Hacker News new | ask | show | jobs
by satvikpendem 76 days ago
Sometimes I don't want creativity though, I'm just not familiar enough with the solution space and I use the LLM as a sort of gradient descent simulator to the right solution to my problem (the LLM which itself used gradient descent when trained, meta, I know). I am not looking for wholly new solutions, just one that fits the problem the best, just as one could Google that information but LLMs save even that searching time.
1 comments

> I'm just not familiar enough with the solution space

Neither is the LLM

(Trying to find where you might still see this)

I've read the thread and in my mind you're missing that LLMs increase the surface area of visibility of a thing. It's a probe. It adds known unknowns to your train of thought. It doesn't need to be "creative" about it. It doesn't need to be complete or even "right". You can validate the unknown unknown since it is now known. It doesn't need to have a measured opinion (even though it acts as it does), it's really just topography expansion. We're getting in the weeds of creativity and idea synthesis, but if something is net-new to you right now in your topography map, what's so bad about attributing relative synthesis to the AI?

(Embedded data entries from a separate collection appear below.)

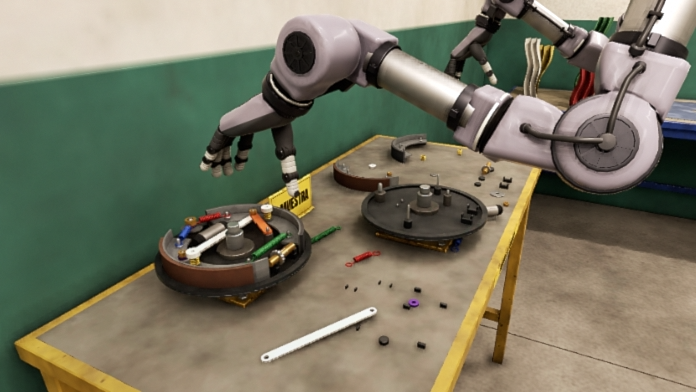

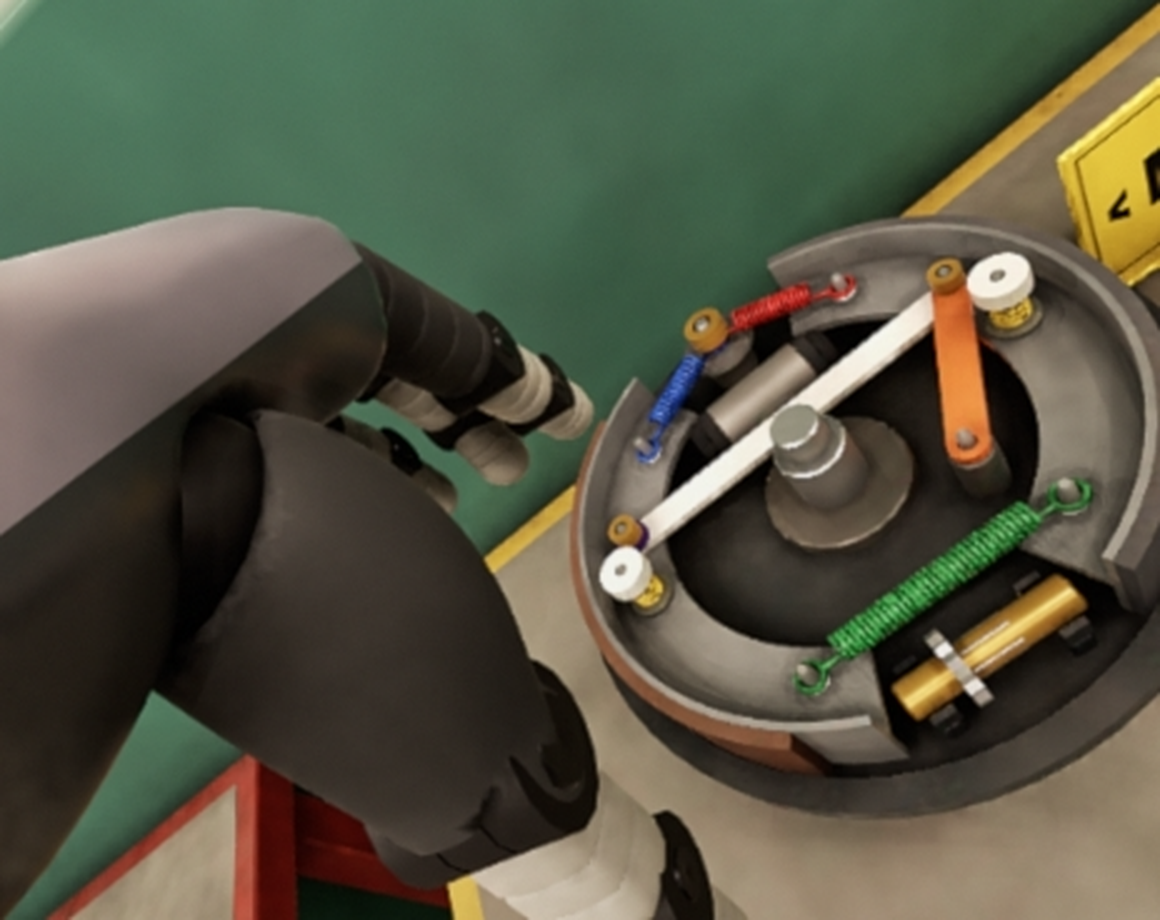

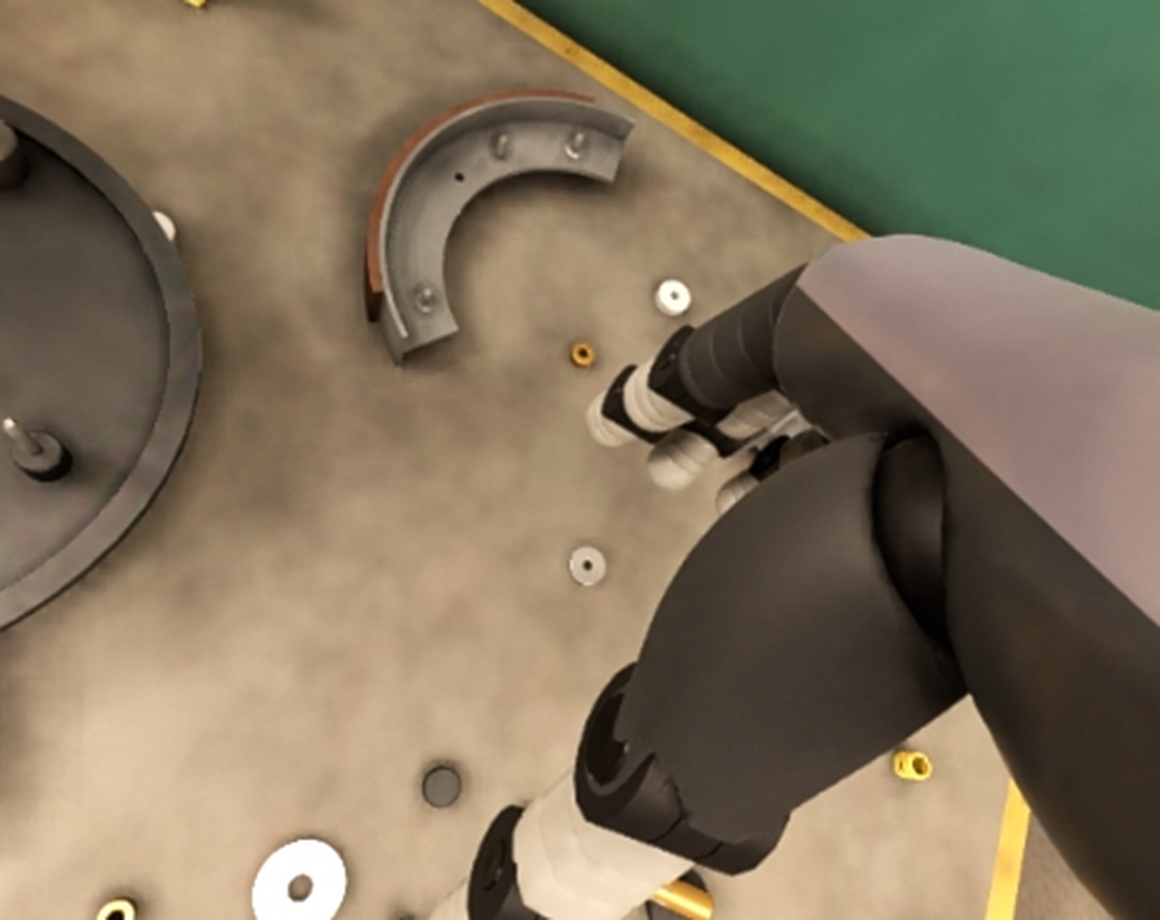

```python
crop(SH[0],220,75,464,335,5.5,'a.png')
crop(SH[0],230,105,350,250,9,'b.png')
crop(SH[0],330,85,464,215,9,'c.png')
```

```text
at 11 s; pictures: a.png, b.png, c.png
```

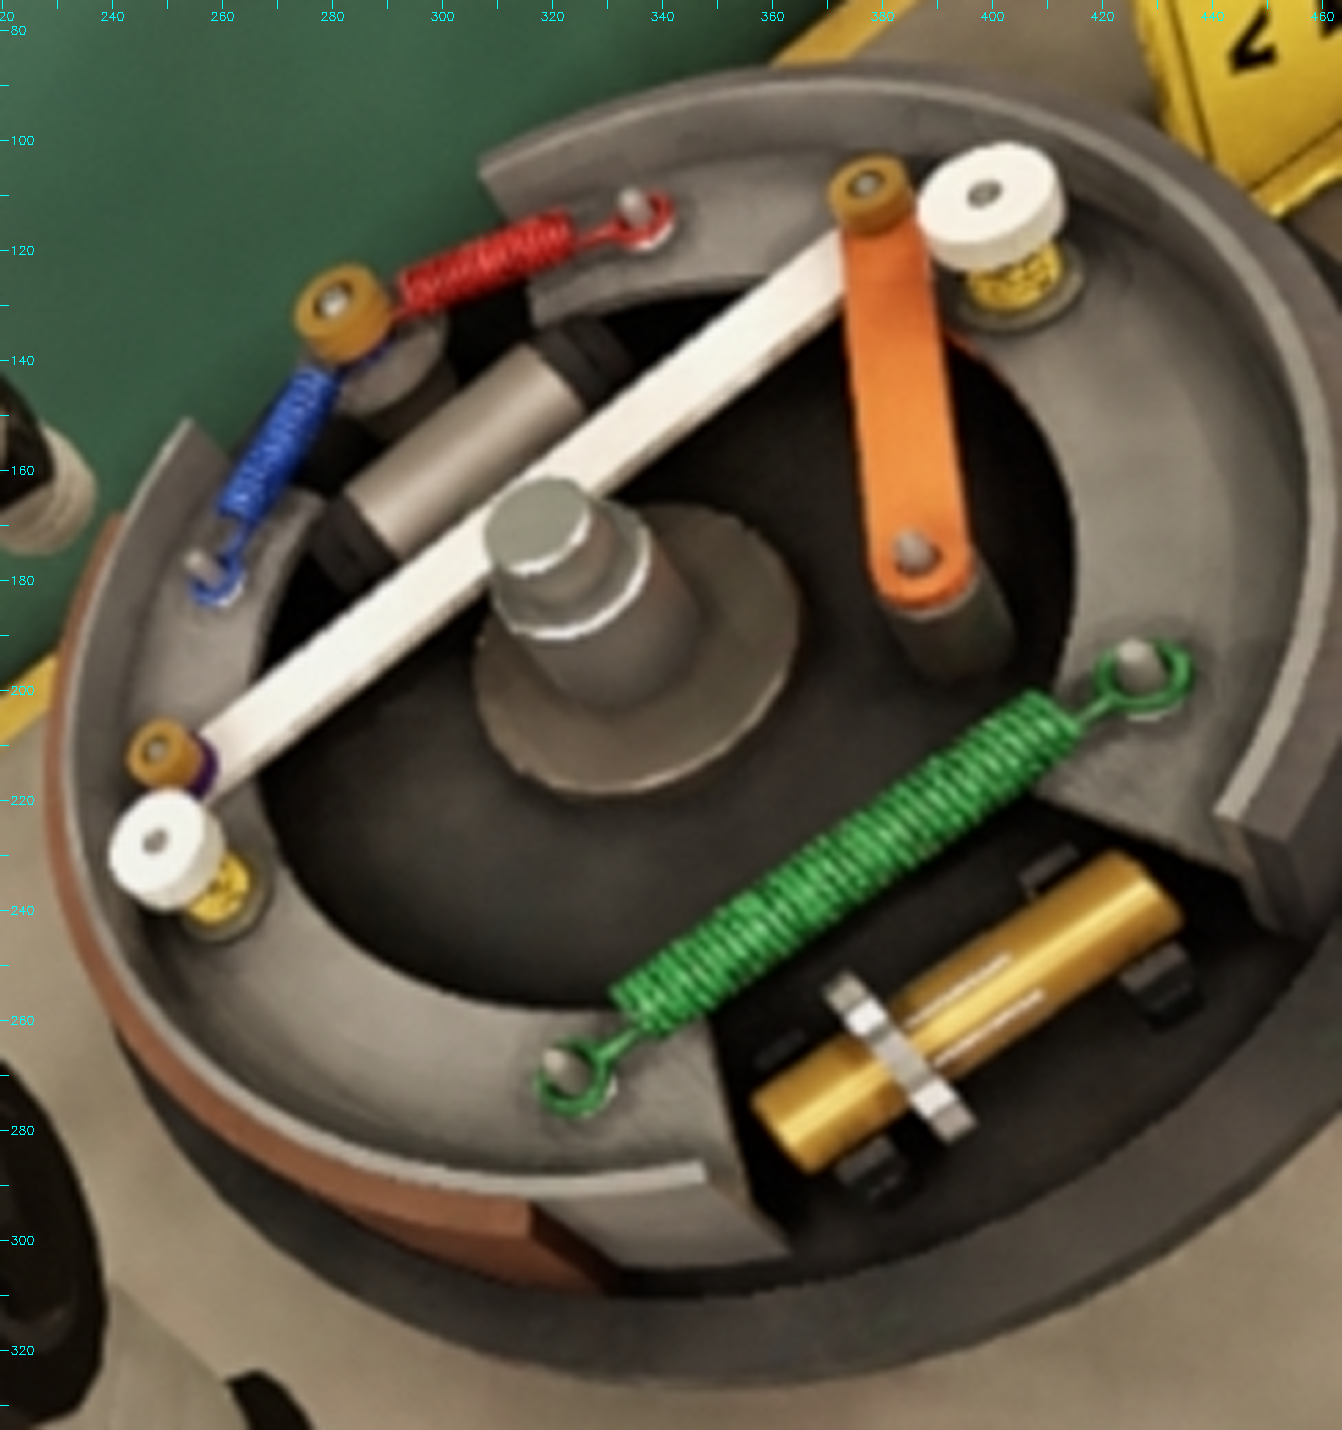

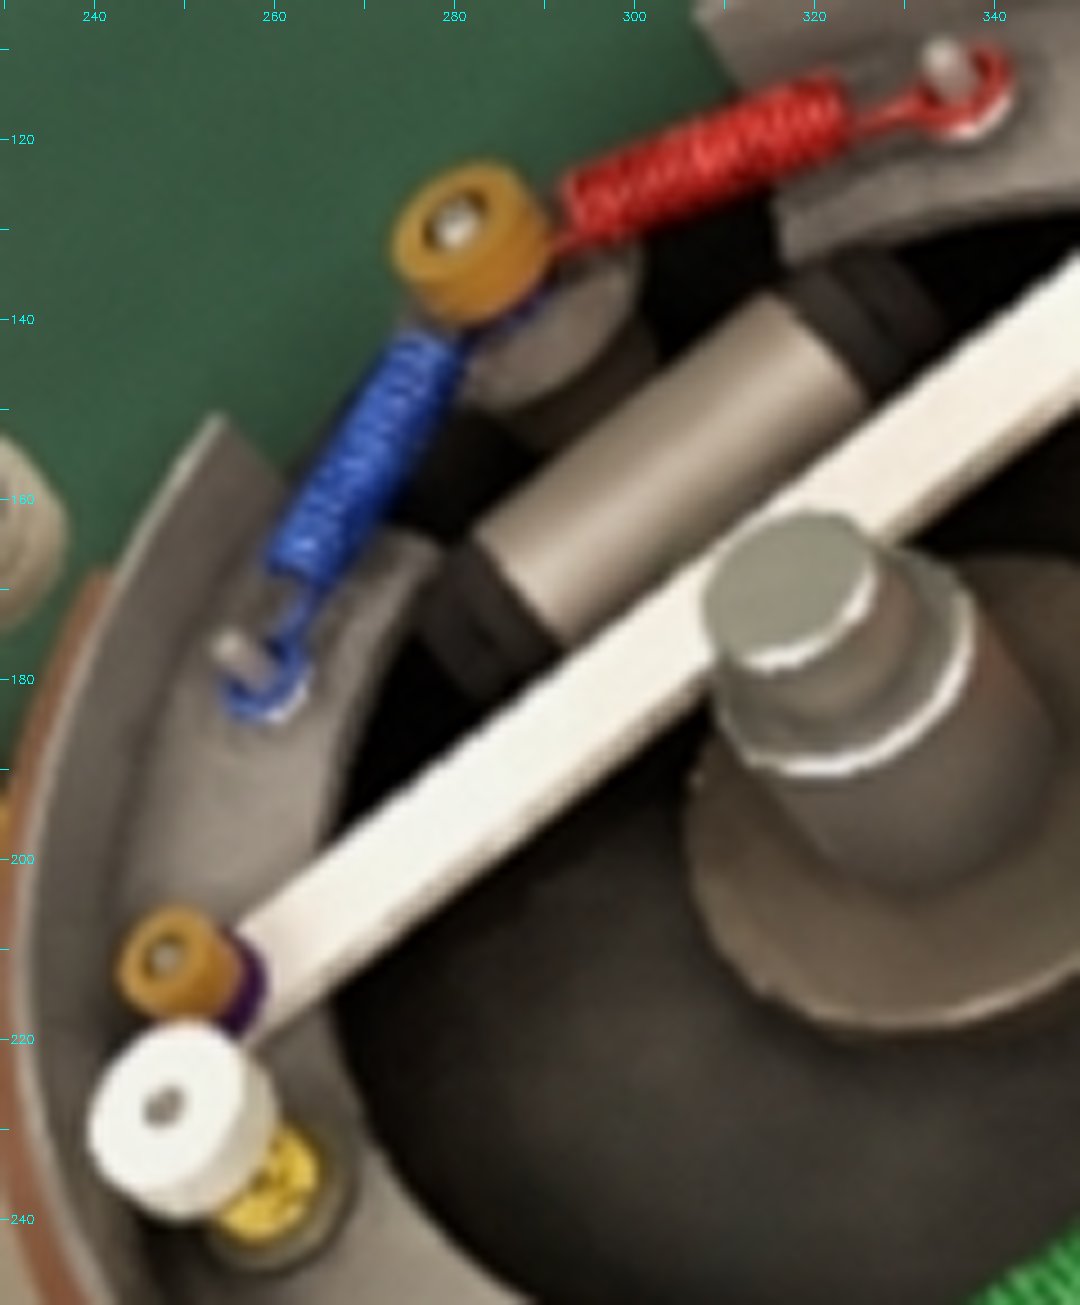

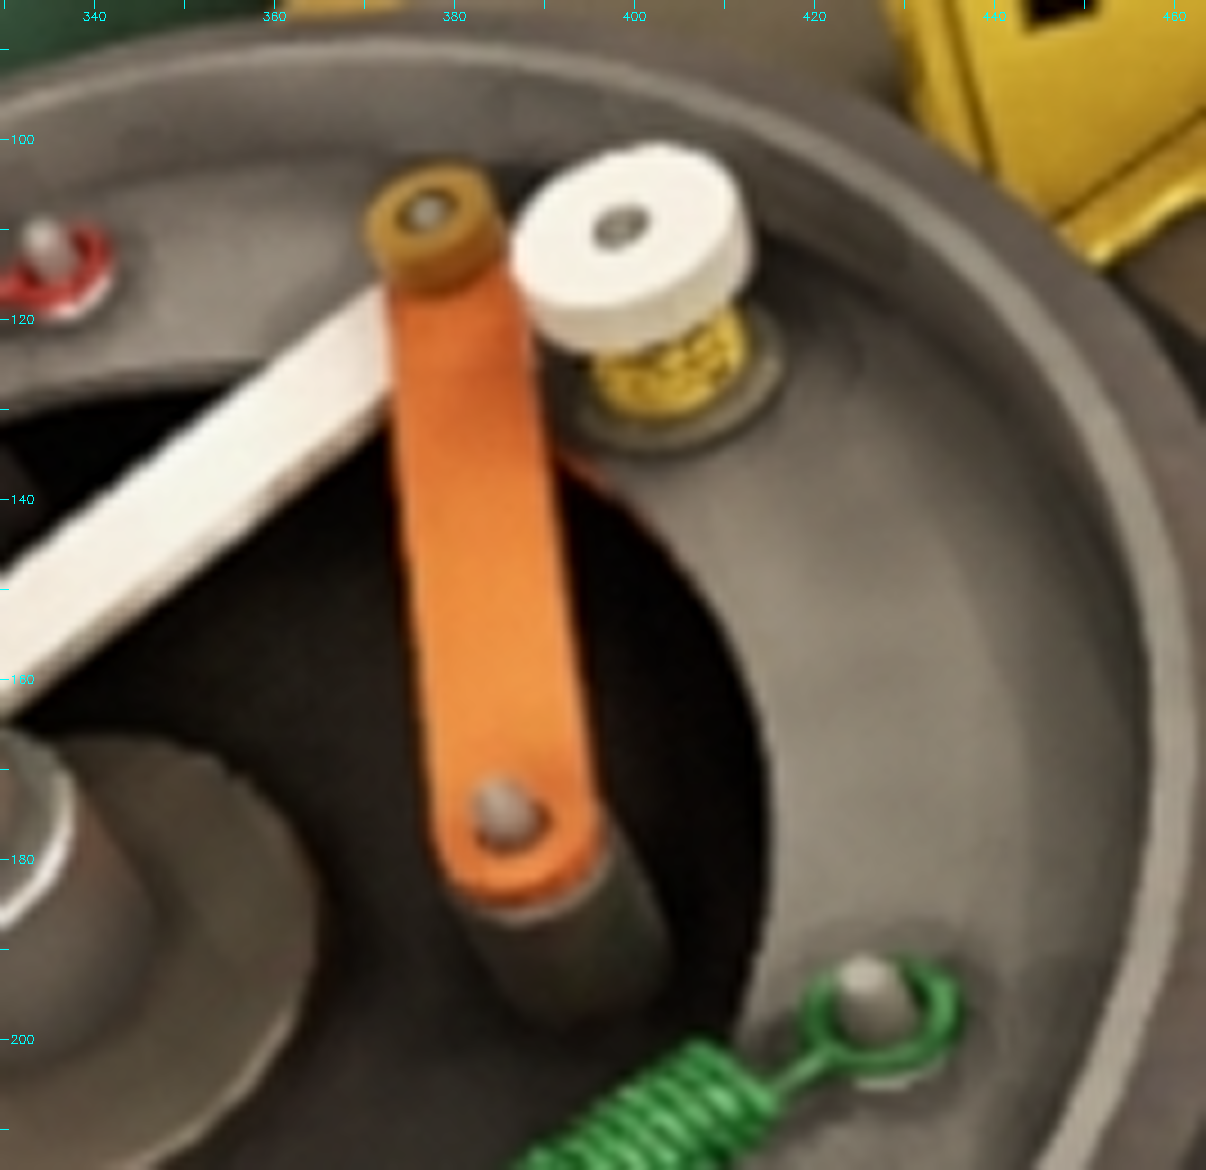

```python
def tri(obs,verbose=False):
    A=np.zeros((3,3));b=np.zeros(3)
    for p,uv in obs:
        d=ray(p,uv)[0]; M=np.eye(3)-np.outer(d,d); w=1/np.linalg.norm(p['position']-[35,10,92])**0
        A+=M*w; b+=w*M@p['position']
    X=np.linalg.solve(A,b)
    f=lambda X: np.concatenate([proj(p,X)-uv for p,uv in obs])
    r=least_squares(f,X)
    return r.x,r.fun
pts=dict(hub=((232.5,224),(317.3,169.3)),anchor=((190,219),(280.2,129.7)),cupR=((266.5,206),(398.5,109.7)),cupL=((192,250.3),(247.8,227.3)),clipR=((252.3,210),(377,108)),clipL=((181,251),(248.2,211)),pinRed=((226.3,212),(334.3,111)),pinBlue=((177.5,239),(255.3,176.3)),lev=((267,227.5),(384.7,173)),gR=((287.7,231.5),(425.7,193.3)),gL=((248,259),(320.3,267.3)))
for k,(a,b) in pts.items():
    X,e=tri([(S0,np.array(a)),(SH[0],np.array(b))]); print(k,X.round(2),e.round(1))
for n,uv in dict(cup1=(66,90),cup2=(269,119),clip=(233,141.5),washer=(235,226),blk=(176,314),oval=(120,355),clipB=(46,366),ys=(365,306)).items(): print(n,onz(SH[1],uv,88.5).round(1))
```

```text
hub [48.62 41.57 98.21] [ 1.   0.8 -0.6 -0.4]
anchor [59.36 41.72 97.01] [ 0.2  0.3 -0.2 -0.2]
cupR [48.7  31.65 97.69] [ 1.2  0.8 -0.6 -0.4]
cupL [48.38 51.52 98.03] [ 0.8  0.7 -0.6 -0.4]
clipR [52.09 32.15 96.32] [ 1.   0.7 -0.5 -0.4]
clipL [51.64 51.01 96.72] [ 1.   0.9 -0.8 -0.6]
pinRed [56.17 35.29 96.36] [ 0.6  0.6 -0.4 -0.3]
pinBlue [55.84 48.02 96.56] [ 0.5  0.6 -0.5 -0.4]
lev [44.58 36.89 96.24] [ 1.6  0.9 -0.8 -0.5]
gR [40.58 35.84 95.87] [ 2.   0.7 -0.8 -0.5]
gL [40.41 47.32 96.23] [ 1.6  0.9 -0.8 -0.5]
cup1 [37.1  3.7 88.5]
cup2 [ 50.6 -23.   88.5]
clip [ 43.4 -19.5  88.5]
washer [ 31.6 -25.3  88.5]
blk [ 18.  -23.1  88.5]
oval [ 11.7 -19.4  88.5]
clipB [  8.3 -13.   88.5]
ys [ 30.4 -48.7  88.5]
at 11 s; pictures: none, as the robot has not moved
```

Because if that's it we've made a ludicrously expensive i-ching.
If there is something LLMs are good at it's knowing some obscure fact that only 10 other people on this planet know.
They're also very good at almost knowing an obscure fact that only 10 people know but getting a detail catastrophically wrong about it
No, this is the kind of thing LLMs are very good at. Knowing the specifics and details and minutiae about technologies, programming languages, etc.
Oh Lord, no. Not at all. That's what they're terrible at. They are ok-ish at superficial overviews and catastrophically bad at specific minutiae
Honest, non-confrontational, non-passive aggressive question: Have you used any of the latest models in the last 6 months to do coding? Or frankly, in the last year?
I have. And the people who say "use a frontier" model are full of it. The frontier models aren't any better than the free ones.
What are you defining as free versus frontier, and for what purpose? For coding there is a big difference between Opus and GPT 5.3/4 versus Sonnet and other models such as open weight ones.
They note in another comment they don't even use search engines so I don't think they're the right person to ask regarding frontier models.
I'd ask them what tools they do use, but I doubt they'll see my comment; I'll see if I can mail it to them.
Oftentimes it is though, good enough for my purposes.
If you're not familiar with the problem space, by definition you don't know whether or not that's the case. The problem spaces I do know well, I know the LLM isn't good at it, so why would I assume it's better at spaces I don't know?
I said familiar enough, not familiar. For example, let's say I'm building an app I know needs caching, the LLM is very good at telling me what types of caching to use, what libraries to use for each type, and so on, for which I can do more research if I really want to know specifically what the best library out of all the rest are, but oftentimes its top suggestion is, like I said, good enough for my purpose of e.g. caching.
I still don't get what you're saying. If you possess enough information to accurately judge the LLM's suggestions you possess enough information to decide on your own. There's not really a way around that.
Of course I'm deciding on my own, I'm not letting the LLM decide for me (although some people do). But the point is whatever the suggestion is is merely an implementation detail that either solves my problem or not, not sure what part of that is confusing. Replace LLM with glorified Google and maybe it's less confusing.
Do you use search engines or do you just memorize all the world’s information?